At least some of the people celebrating Marquette and Serra saw an explicit connection to Columbus. During the fight to place the statue of Marquette in the Capitol in the 1890s, Marquette supporters argued that if the country could rally behind Columbus, why couldn’t it rally behind Marquette? The Chicago Daily Tribune warned: “If these resolutions [objecting to the Marquette statue] were to be adopted, they would be followed by others demanding the removal of that of Columbus from the Capitol, because he was a Spaniard and a fervent Catholic.”[6] Such an outcome, the paper implied, would be ridiculous. The existence of one Catholic as a founding hero implied the possibility of including more. Tourist literature in California invoked Columbus as well. Take, for example, promotional material put out by the Automobile Club of Southern California in 1915: “What Columbus, Washington and Lincoln have been to the United States of America,” the club proclaimed, “Father Junípero Serra . . . has been to California.”[7]

What, then, can we make of this emergence of Catholic founding figures? To promoters of Marquette and Serra, it often meant the inclusion of their regions’ histories in the national story, a story that they complained (with justification) had too long been dominated by Puritans, Pilgrims, and the East Coast. To many Catholics, and to their non-Catholic allies, it meant a more inclusive, cross-confessional group of national heroes, potentially powerful symbols of Catholic national belonging in a society marked by anti-Catholicism. Finally, it meant that in the Gilded Age and Progressive Era, many American Catholics and Protestants were united by their embrace of heroic interpretations of European exploration and empire, Christian evangelization and territorial acquisition. While they challenged exclusively Protestant notions of the nation’s origins and identity, they reinforced the idea that the United States was—from coast to coast—an essentially Christian nation born out of a Christianizing, civilizing project.

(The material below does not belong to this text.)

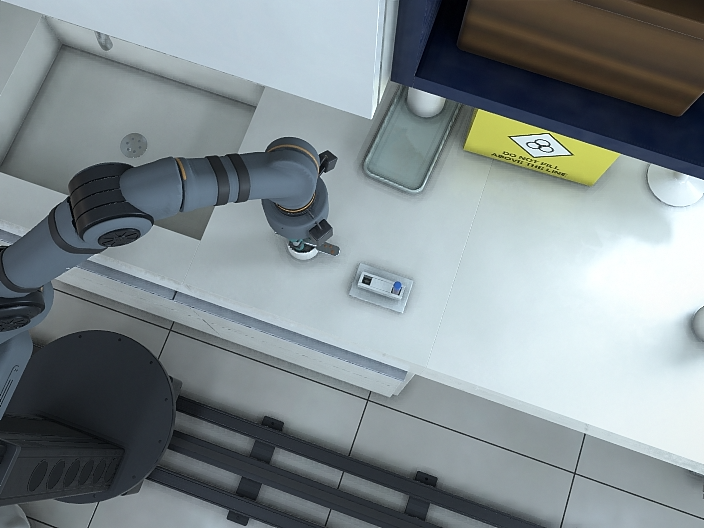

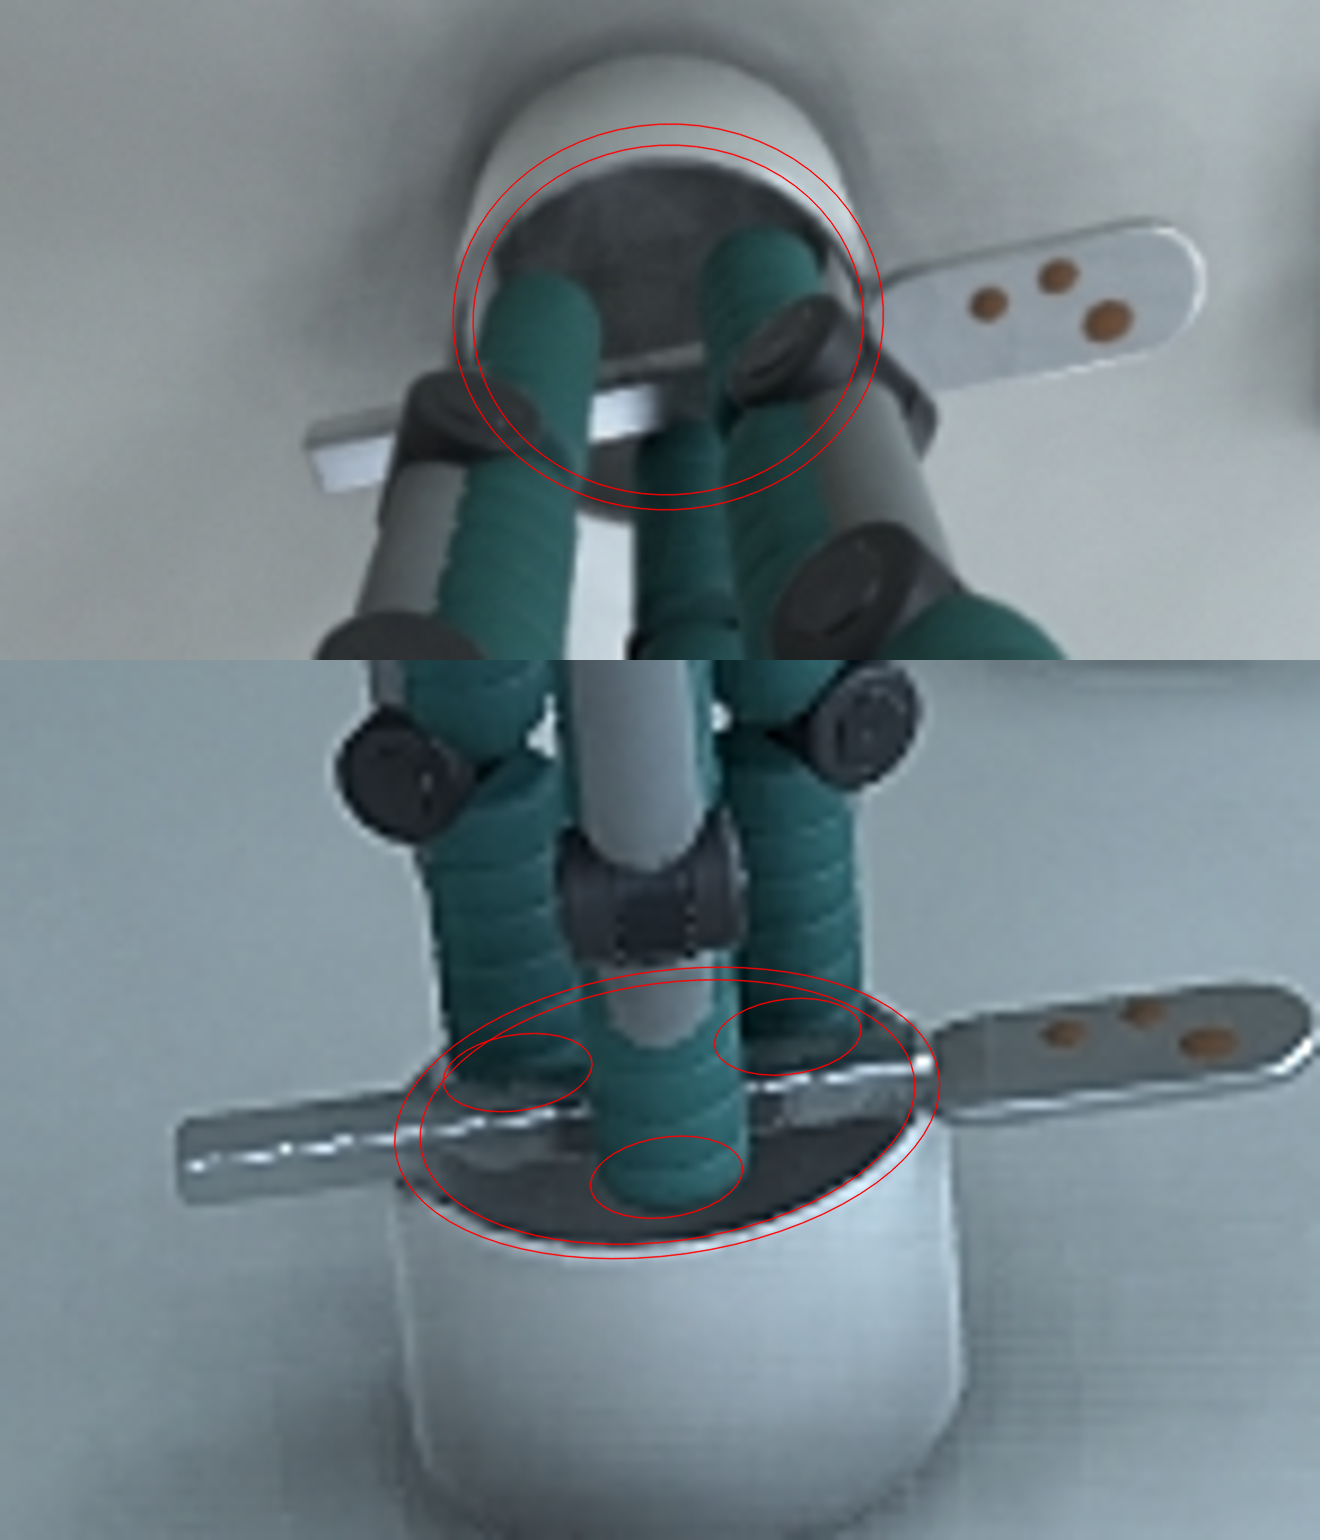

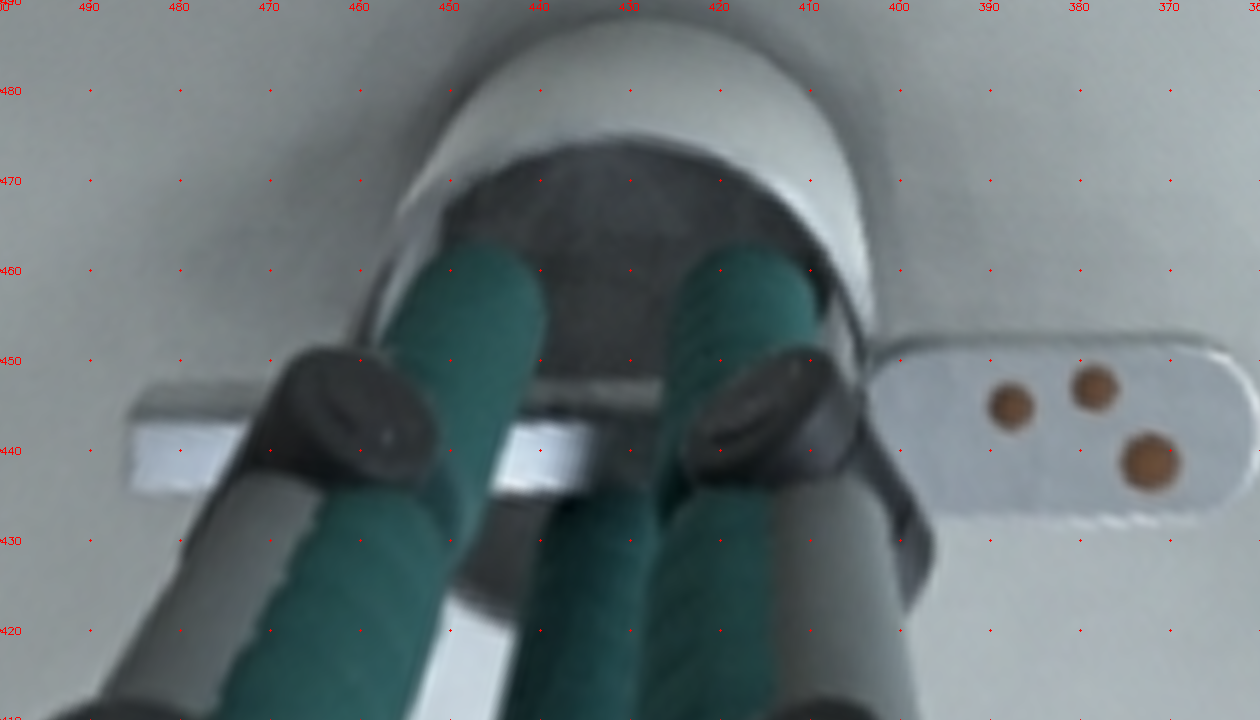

At the dawn of the American century, this too was a legacy of Columbus Day.

[1]There are interesting theories that Columbus might have been Jewish, but since my subject is the myth rather than the man, those theories will be left for others to explore.

[2]Washington Irving, The Life and Voyages of Christopher Columbus, abridged ed. (New York: G. & C. & H. Carvill, 1829), 41-42.

[3]Gerald McKevitt, “Christopher Columbus as a Civic Saint: Angelo Noce and Italian American Assimilation,” California History 71, no. 4 (January 1992): 518.

[4]K. Gerald Marsden, “Father Marquette and the A.P.A.: An Incident in American Nativism,” The Catholic Historical Review 46, no. 1 (April 1960): 8.

[5]“Text of Coolidge Speech Before Commerce Club,” Chicago Evening Post, 4 December 1924.

[6]“The Marquette Statue,” Chicago Daily Tribune, 2 March 1896.

[7]Automobile Club of Southern California, California’s Mission Tour (Los Angeles: Geo. Rice & Sons, 1915).